子どもたちの表現が素晴らしかった『サバカンSABAKAN』

――80年代の長崎を舞台にした青春映画『サバカンSABAKAN』には、どういった経緯でご出演されたのでしょうか?

貫地谷しほり(以下、貫地谷)金沢知樹監督とは以前舞台をご一緒させていただいたんです。「幽霊でもよかけん、会いたかとよ」という福士誠治君が初めて演出した舞台だったんですけど、その時の脚本を金沢監督が書いていて、そのお話も本当に素敵だったんです。金沢監督の作品にもっと出たいなと思っていたので、今回オファーがあった時は台本を見る前に「やります!」と。

――久田(番家一路)と竹本(原田琥之佑)という少年二人の友情の物語で、貫地谷さんは兄弟が多くて貧しい竹本の母親役です。脚本を読んでいかがでしたか?

貫地谷 今回もまた素敵なお話で。同じ体験をしている訳ではなくても共感できる、あの時の切ない思いというか。今の言葉で言うと、エモいっていうんですかね?キュンとするような感じでした。

――貫地谷さん演じる母親は、明るくて子どもたちへの愛情が深いキャラクターです。金沢監督の演出はいかがでしたか?

貫地谷 金沢監督は「しほりちゃんはそのままでいいから」みたいな感じでしたね。私がした役作りといえば、方言テープを聴くぐらいです。あとは子どもたちに作ってもらったようなところがあります。私のファーストシーンは子供たちが集合しているシーンで、現場に入ったら子どもたちが本当に自由で。

――久田が初めて竹本の家に行くシーンですね。幼い兄弟がたくさんいて賑やかな家ですが、撮影はいかがでしたか?

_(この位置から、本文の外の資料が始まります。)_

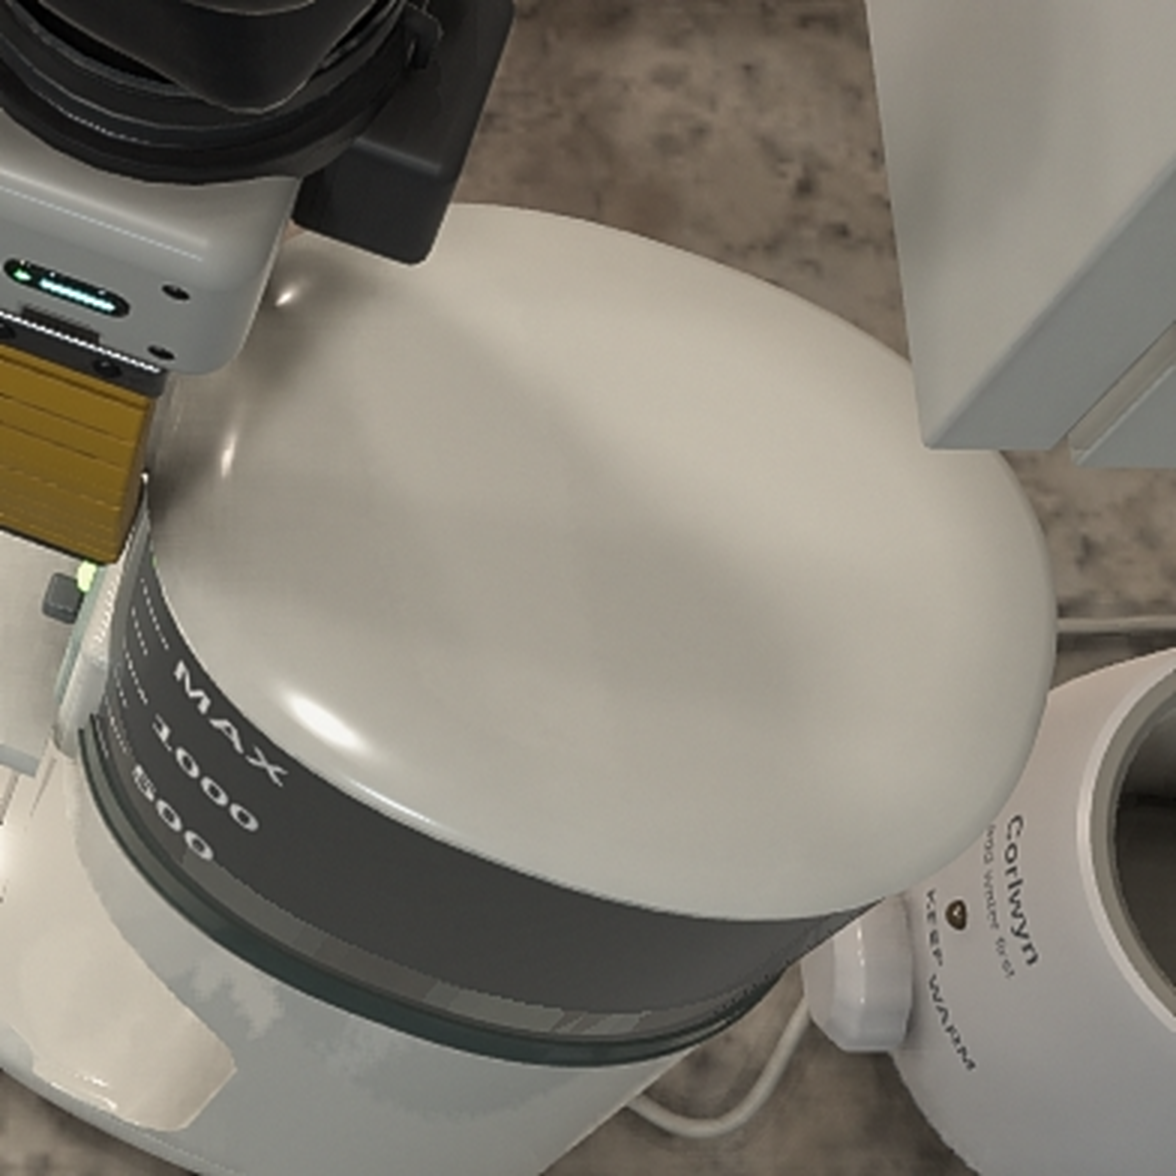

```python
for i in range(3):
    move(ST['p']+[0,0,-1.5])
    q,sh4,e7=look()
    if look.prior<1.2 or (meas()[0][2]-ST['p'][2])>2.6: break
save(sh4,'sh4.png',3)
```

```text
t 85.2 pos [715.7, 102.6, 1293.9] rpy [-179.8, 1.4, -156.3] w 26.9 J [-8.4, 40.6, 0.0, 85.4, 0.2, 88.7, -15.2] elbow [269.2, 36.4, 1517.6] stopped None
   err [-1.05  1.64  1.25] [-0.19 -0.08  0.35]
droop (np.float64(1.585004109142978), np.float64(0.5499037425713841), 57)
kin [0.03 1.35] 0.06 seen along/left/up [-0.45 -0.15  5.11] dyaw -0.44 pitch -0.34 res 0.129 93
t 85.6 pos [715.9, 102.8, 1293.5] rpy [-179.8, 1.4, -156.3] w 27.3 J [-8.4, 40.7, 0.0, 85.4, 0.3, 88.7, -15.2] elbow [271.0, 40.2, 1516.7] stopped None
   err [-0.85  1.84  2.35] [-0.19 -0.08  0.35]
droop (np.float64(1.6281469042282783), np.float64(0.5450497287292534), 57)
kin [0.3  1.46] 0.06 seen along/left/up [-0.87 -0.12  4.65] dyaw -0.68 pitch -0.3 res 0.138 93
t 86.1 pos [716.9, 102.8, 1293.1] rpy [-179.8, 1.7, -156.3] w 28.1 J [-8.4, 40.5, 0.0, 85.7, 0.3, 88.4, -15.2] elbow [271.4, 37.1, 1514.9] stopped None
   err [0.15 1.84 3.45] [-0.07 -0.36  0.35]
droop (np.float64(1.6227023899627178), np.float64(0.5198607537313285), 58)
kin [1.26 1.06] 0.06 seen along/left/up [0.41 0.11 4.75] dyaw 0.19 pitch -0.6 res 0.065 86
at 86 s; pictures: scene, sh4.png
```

貫地谷 喧嘩しておもちゃの取り合いをしたり、水遊びを勝手にし始めたり(笑)。金沢監督も子どもたちを好きに泳がせて、いい感じだなというところで、こっそり「今、回します」と撮影をしていました。子供たちにバレないように撮っていたので、私はそこに乗せてもらいましたね。

――台本はあるけれども、即興劇に近いような感じですか?

貫地谷 そういう雰囲気もありました。金沢監督は書かれているセリフを緊張して言うんじゃなくて、生きた画面を撮りたいという思いが強くて、あえてそういう空気作りをされていました。子どもを野放しにして、私の息子役を演じた(原田)琥之佑くんもそれに合わせてセリフを言ってくれて、しっかりしてるなあって。

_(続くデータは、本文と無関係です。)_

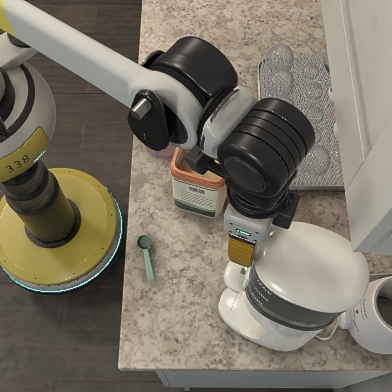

――原田さん演じる竹本健次は逞しい子ですが、原田さん自身はどんな子どもでしたか?

貫地谷 すごくクールで大人。子どもたちのまとめ役もしてくれたし、なんていい子だろうと心強かったですね。(番家)一路くんは本当にあの役のまま無邪気な子で、本当にいいバランスでした。

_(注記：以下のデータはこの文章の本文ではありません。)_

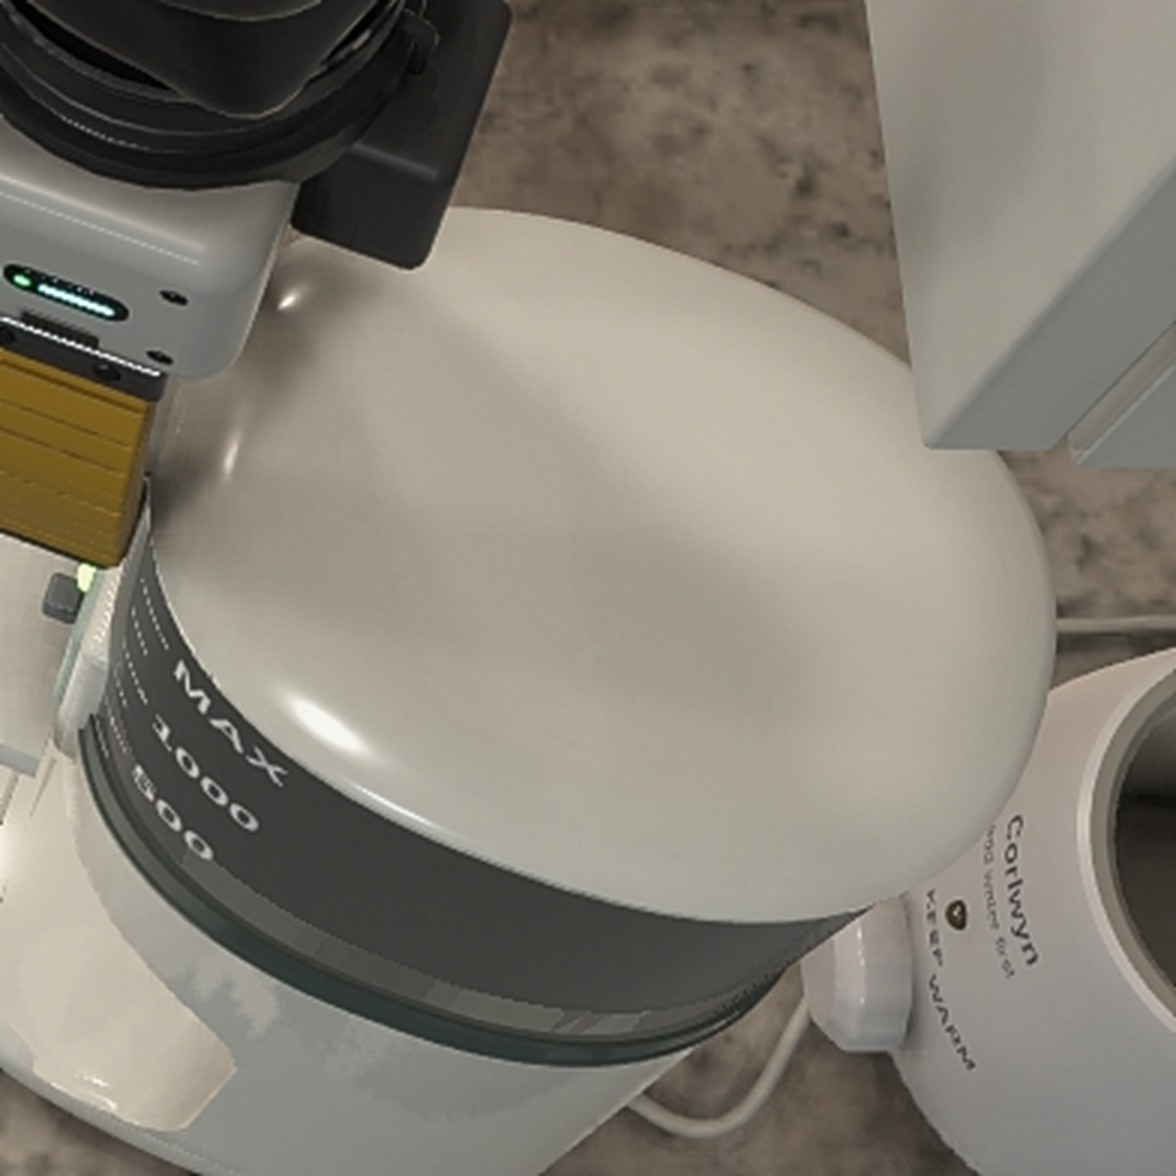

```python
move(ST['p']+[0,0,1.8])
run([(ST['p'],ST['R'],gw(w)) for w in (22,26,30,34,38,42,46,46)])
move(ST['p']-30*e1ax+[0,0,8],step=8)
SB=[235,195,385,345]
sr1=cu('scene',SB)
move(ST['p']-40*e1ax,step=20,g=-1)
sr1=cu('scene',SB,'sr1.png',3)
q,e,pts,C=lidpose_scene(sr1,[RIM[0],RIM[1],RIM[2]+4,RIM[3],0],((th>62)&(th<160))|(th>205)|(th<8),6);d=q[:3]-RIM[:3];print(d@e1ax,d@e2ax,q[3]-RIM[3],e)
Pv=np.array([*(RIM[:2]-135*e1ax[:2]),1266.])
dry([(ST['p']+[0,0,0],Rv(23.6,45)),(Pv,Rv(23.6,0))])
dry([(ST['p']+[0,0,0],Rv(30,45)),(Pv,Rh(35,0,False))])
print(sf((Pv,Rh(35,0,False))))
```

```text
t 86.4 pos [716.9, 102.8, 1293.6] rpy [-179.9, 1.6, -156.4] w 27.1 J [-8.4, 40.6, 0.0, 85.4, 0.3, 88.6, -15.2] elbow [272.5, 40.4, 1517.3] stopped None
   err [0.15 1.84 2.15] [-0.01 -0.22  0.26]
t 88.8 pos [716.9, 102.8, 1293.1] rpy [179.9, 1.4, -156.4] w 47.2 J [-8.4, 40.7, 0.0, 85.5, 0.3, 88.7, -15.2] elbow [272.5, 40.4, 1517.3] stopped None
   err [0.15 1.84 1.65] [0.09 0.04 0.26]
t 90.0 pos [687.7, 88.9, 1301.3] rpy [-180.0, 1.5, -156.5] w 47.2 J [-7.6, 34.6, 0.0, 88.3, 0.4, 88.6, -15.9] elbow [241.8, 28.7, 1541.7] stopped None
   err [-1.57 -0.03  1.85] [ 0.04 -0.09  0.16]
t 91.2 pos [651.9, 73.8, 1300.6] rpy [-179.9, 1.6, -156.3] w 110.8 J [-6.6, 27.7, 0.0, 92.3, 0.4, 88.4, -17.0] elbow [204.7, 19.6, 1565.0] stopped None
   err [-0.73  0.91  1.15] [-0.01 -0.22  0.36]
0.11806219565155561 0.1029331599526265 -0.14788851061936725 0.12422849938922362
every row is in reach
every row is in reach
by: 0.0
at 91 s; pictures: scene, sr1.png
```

――二人の演技を見て、ここがすごいと感じた部分はありますか?

貫地谷 一路くんは彼の純粋なところがそのまま画面に映っていましたね。琥之佑くんも不器用なところや、言いたいけど言うのが恥ずかしいとか、そういう表現が本当に素晴らしくて。二人の存在によって、あの年齢特有の思春期の難しいところや、きれいな時間を切り取った映画になっていると思いました。

――長崎での撮影はいかがでしたか。

貫地谷 2日間しかなかったので、長崎をあまり堪能することもなく、撮影して帰るというスケジュールだったんです。でも朝、撮影現場に行く時にきれいな海が見えて、すごくいいところだなと。金沢監督がここで育ったんだなと思うと、感慨深いものがありました。

――長崎の方言はマスターしやすかったですか?

貫地谷 方言ってありがたくて、しゃべるだけでなんとなく役が掴めてくる感じがあるんです。すごく大事な要素をもらえたなと思っています。ついつい分からないから訛りすぎちゃったりするんですけど、その都度、金沢監督に「今の合ってました?」と確認して。金沢監督に方言指導していただいたような感じです。

――今回、金沢監督にとっては初めての長編映画になります。

貫地谷 撮影中は「もう監督はいいよ」「今回で終わりだよ」みたいな感じだったんですけど(笑)。試写を観て、私は号泣して、周りもみんなグズグズ泣いていたんです。後からメールで「素晴らしかったね」「あんなこと言ってたけど、次回作もあるの?」って聞いたら、「すごく面白かったから、またやってみたいと思った」と。私は金沢監督から声がかかれば出たいですし、一観客として金沢監督の作品は全部観たいと思いました。